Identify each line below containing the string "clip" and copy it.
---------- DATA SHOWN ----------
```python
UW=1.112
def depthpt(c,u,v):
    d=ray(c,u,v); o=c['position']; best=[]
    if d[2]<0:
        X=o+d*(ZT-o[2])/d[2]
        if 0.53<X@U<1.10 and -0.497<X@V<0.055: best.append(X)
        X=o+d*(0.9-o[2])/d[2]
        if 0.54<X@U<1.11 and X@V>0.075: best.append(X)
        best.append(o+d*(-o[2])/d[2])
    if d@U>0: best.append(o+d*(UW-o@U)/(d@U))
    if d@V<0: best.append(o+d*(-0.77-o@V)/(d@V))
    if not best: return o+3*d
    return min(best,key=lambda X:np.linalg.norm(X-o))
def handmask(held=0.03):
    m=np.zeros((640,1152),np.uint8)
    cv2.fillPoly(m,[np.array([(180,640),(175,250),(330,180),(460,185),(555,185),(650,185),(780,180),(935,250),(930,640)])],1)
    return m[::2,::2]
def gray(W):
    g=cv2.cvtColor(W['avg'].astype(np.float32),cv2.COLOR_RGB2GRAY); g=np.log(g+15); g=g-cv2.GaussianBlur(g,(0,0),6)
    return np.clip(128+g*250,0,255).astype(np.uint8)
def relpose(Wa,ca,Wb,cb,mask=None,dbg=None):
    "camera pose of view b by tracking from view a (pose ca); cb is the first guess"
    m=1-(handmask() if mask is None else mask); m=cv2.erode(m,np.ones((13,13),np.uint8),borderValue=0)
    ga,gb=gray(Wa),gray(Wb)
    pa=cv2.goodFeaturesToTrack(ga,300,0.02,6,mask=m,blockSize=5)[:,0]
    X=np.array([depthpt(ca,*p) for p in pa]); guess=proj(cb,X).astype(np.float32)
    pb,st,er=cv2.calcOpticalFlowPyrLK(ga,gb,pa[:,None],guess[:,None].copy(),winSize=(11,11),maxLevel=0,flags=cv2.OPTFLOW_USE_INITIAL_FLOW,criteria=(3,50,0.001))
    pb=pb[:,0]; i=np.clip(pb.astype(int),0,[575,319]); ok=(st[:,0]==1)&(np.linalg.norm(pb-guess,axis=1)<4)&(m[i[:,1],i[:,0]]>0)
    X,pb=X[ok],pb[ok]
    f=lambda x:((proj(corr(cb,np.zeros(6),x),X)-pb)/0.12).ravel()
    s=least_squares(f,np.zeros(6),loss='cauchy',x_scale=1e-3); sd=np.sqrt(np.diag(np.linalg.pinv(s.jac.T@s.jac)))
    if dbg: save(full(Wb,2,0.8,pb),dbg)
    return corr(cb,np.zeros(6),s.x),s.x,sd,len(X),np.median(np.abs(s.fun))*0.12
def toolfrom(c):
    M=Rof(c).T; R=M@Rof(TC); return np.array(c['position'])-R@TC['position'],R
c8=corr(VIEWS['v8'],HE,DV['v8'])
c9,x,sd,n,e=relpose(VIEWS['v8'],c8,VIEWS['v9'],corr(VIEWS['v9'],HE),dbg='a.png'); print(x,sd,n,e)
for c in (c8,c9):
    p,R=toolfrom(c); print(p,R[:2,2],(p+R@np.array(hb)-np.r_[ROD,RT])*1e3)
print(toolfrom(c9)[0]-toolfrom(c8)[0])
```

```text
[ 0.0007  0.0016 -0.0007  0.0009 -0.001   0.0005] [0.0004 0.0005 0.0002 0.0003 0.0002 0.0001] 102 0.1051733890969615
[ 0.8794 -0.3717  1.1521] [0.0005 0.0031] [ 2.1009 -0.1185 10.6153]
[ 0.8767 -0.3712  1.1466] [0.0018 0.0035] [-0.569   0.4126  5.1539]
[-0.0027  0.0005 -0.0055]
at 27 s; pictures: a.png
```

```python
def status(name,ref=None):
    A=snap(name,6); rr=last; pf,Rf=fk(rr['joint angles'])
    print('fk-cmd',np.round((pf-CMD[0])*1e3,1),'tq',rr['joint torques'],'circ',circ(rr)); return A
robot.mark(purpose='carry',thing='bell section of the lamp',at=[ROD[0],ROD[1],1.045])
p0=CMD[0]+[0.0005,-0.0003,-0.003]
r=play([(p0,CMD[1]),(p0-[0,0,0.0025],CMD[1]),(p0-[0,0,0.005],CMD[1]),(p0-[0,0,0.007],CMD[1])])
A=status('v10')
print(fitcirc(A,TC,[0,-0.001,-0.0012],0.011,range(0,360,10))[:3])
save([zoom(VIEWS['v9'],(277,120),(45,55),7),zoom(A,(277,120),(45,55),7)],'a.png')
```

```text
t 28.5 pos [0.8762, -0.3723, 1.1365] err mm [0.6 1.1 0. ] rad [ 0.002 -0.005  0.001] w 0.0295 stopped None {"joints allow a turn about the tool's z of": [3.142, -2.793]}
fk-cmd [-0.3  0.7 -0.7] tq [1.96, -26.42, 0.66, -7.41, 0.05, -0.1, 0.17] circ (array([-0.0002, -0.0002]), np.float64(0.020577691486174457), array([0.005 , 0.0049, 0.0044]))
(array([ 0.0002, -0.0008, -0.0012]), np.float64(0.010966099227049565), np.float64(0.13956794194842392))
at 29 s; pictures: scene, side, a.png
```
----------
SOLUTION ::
    return np.clip(128+g*250,0,255).astype(np.uint8)
    pb=pb[:,0]; i=np.clip(pb.astype(int),0,[575,319]); ok=(st[:,0]==1)&(np.linalg.norm(pb-guess,axis=1)<4)&(m[i[:,1],i[:,0]]>0)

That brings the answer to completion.